Une belle unité de mesure nous permet d’envisager l’austérité sous l’angle des impacts pour les femmes. Elle s’appelle l’ADS, l’Analyse Différenciée selon les Sexes. Sa définition: «elle vise à discerner de façon préventive les effets distincts sur les femmes et les hommes que pourra avoir l’adoption d’un projet, sur la base des réalités et des besoins différenciés des femmes et des hommes.» C’est à partir de cette analyse qu’il nous est possible de mieux comprendre l’impact de l’austérité et des compressions budgétaires sur les femmes.
Concernant l’austérité, le sujet est déjà documenté dans plusieurs pays européens, qui peinent à se relever de la crise économique de 2008. En Grèce, au Portugal, en France, en Angleterre, les compressions dans les budgets publics ont eu pour effet d’accroître les inégalités, le chômage des femmes, la féminisation de la pauvreté, la précarisation de l’emploi, en particulier celui des femmes.

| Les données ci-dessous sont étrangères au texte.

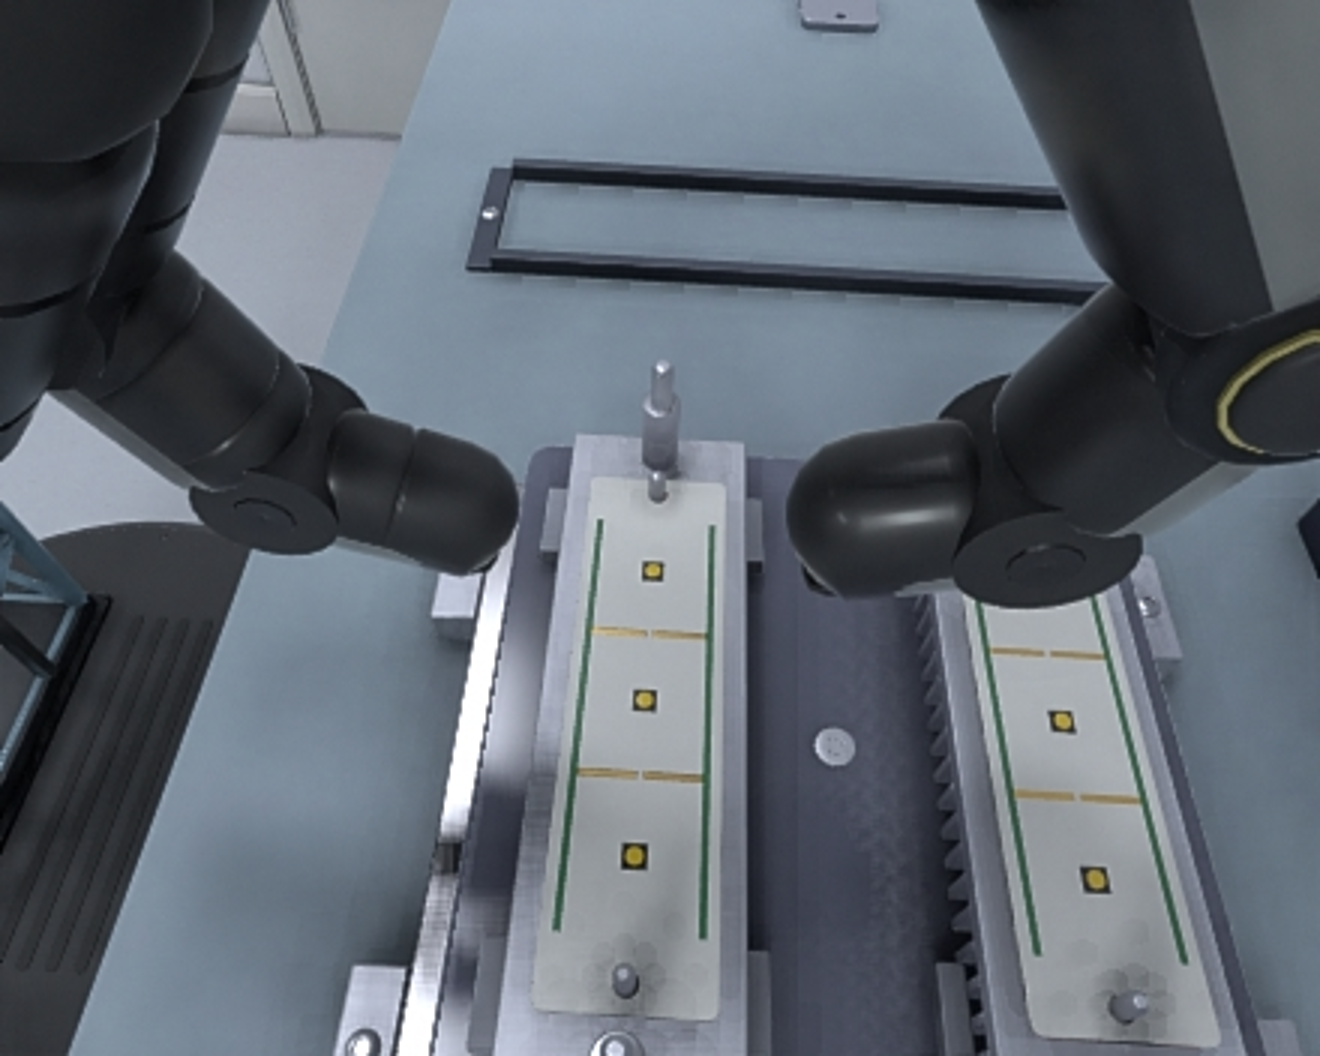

Au Québec, les femmes sont majoritaires (75%) dans les secteurs de la santé et de l’éducation, l’administration publique, tous des secteurs menacés de compressions. Les femmes seront nombreuses à perdre leur emploi. De plus, les femmes occupent 70% des emplois à temps partiel et 60% des emplois au salaire minimum, ce qui n’augure rien de bon. Pour leur retraite, elles ont des montants de pension inférieurs à ceux des hommes, souvent très faibles du fait de carrières interrompues, de périodes à temps partiel et de bas salaires. Au Québec, le revenu total annuel d’une femme de 65 ans et plus est de seulement 22 522$, alors que celui des hommes pour le même âge s’élève à 32 667$. Notons aussi qu’en 2009, les femmes admissibles au Régime de rentes du Québec recevaient une rente de 37% inférieure à celle des hommes.

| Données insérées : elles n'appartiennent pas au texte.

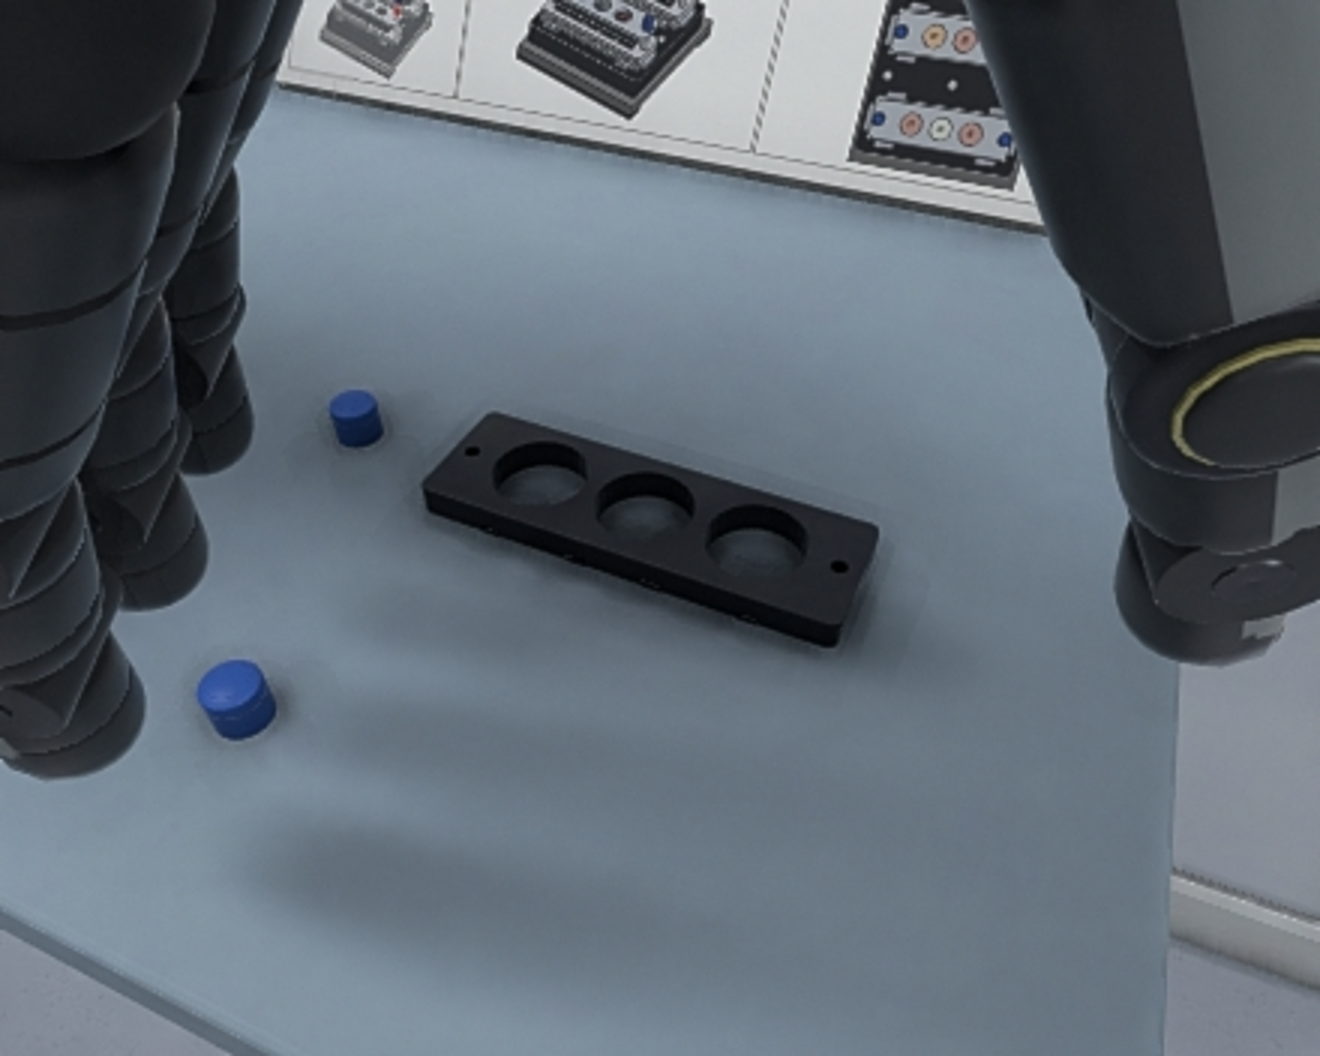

Les compressions dans les services auront aussi pour effet d’accroître la responsabilité individuelle des femmes dans le défi encore féminin de la conciliation famille, études, travail. L’augmentation des coûts en CPE, la privatisation de certains services, la suppression des compensations financières pour les personnes handicapées au travail, entre autres exemples: ce sont les femmes qui vont principalement en subir les contrecoups. Celles-ci sont aussi les principales utilisatrices du système de santé: pour elles-mêmes, entre autres à cause de la contraception, de la maternité et parce qu’elles vivent plus longtemps, pour leurs enfants ou comme accompagnantes des aîné·e·s. Ce sont elles qui vont absorber les multitâches et, parce qu’elles sont généralement plus pauvres que les hommes, elles seront davantage touchées par les compressions budgétaires et les hausses de tarifs.

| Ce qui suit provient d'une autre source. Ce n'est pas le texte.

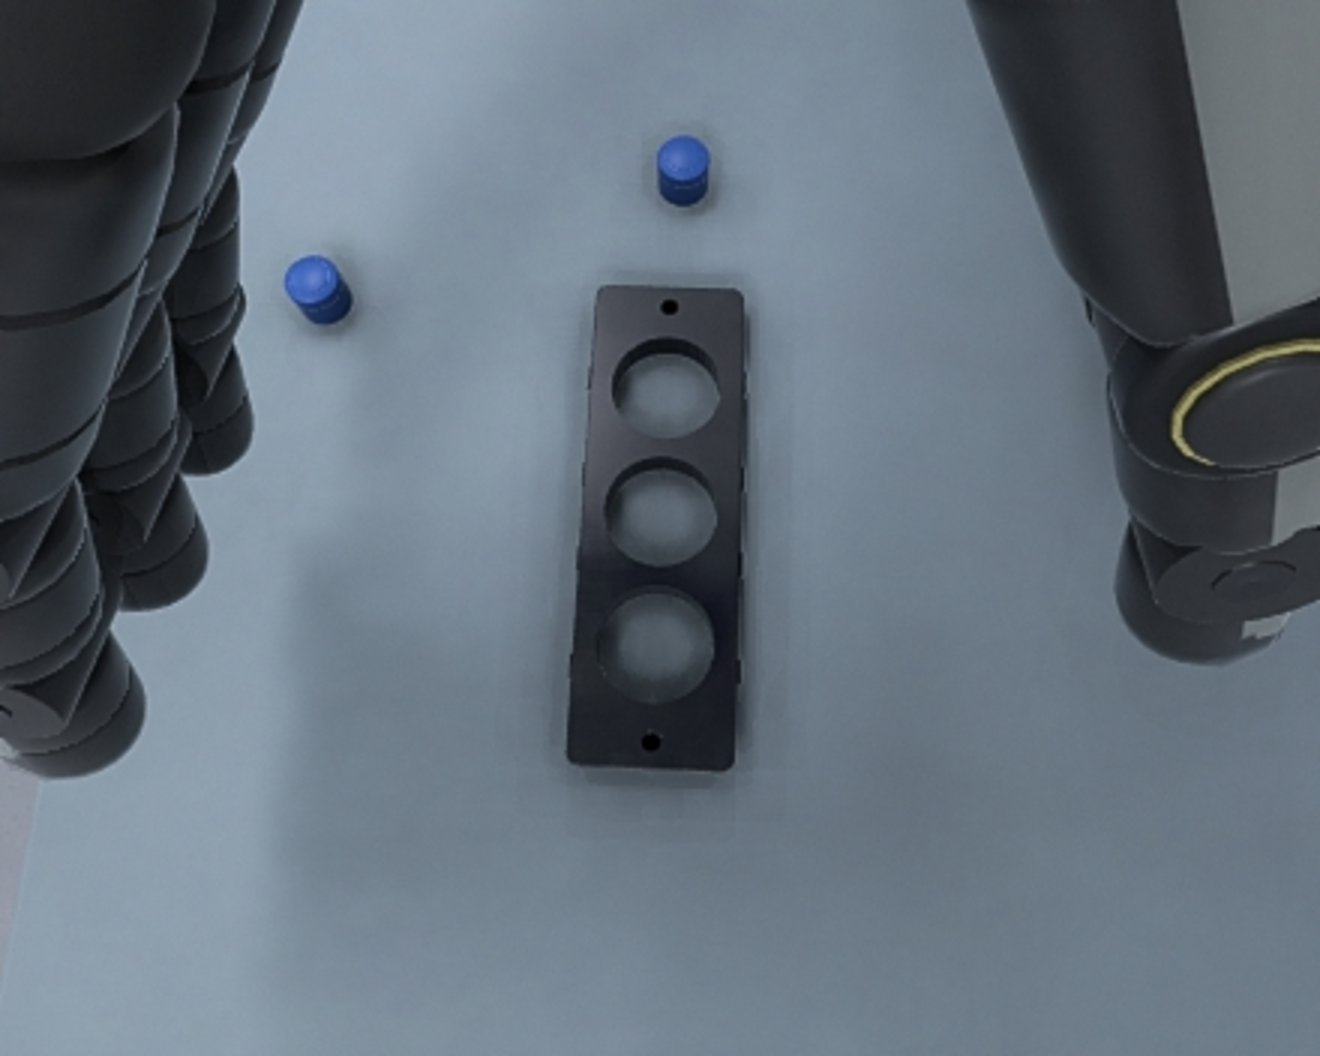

En contexte économique difficile, il y a augmentation du taux de violence conjugale. Les chiffres en témoignent. À cause du manque de logements sociaux et du manque de soutien financier, certaines femmes sentiront probablement plus de pression à rester ou retourner avec un conjoint violent.
En éducation, les femmes commençaient à bénéficier des efforts qui ont été faits au cours des dernières décennies pour améliorer leur accès à une meilleure éducation. De plus en plus nombreuses dans les universités, que va-t-il arriver alors que les coûts devraient augmenter et le nombre de cours, programmes, facultés se verront diminués? Elles sont nombreuses parmi les chargé·e·s de cours qui seront mises à pied.
Au niveau régional, il y aura perte de lieux de pouvoir avec l’abolition des conférences régionales des élus (CRÉ) et des centres locaux de développement. Les pouvoirs reposeront désormais exclusivement entre les mains des élu·e·s au niveau municipal. Au Québec, 17% des maires sont des femmes et il y a 13 femmes sur les 87 préfets (de MRC). Ce sera pour elles une bien grande responsabilité que de porter les préoccupations des femmes. D’autant plus que rien ne garantit la poursuite de la mise en application de politiques d’égalité. L’Estrie venait tout juste de faire adopter la sienne par la CRÉ à l’automne 2014, politique qui devait ensuite être adoptée dans les MRC.
La situation n’est pas très encourageante. Raison de plus pour s’informer, se regrouper et agir. Les femmes sont des actrices incontournables dans les mouvements sociaux et dans la construction d’alternatives aux politiques actuelles. Elles doivent prendre la place qui leur revient pour faire entendre leurs points de vue et leurs propositions. Les besoins du quotidien, la préoccupation pour les soins à donner aux personnes et l’importance des liens sociaux à préserver, parce qu’ils sont de plus en plus menacés du fait de la situation actuelle, prennent toute leur importance. Il y a une réelle opportunité pour que ces préoccupations — qui sont encore aujourd’hui trop souvent celles des femmes, mais qui doivent devenir celles de tous — deviennent une raison majeure de se mobiliser.
L’auteure est présidente de ConcertAction Femmes Estrie.